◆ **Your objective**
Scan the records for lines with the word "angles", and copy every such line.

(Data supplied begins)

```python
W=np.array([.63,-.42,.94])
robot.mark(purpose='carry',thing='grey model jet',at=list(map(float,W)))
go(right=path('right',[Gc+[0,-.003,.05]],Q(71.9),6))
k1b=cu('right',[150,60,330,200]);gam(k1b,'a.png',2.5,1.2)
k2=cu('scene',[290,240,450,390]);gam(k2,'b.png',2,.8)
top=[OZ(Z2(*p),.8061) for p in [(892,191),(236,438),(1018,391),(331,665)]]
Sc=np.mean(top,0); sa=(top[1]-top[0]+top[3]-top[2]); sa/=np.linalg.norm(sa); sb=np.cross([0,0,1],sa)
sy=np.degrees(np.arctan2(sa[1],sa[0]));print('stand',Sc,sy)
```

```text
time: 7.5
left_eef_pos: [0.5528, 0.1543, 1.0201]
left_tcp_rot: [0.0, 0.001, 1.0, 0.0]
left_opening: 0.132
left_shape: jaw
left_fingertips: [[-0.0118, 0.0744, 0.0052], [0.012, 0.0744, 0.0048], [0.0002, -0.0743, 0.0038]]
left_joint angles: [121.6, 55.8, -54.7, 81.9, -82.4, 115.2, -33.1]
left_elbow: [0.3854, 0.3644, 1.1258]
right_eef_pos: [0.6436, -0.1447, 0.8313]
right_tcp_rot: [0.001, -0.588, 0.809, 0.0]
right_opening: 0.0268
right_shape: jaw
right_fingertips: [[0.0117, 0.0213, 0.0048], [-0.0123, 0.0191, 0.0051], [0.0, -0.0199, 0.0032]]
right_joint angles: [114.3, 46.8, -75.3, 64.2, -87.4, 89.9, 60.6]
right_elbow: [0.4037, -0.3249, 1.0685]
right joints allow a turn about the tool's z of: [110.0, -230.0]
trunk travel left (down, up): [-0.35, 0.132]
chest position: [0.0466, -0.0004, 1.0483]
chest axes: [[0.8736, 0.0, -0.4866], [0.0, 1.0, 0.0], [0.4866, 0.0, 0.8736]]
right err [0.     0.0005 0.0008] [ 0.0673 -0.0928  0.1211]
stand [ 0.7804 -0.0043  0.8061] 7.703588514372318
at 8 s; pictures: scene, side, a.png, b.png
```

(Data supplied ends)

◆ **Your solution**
left_joint angles: [121.6, 55.8, -54.7, 81.9, -82.4, 115.2, -33.1]
right_joint angles: [114.3, 46.8, -75.3, 64.2, -87.4, 89.9, 60.6]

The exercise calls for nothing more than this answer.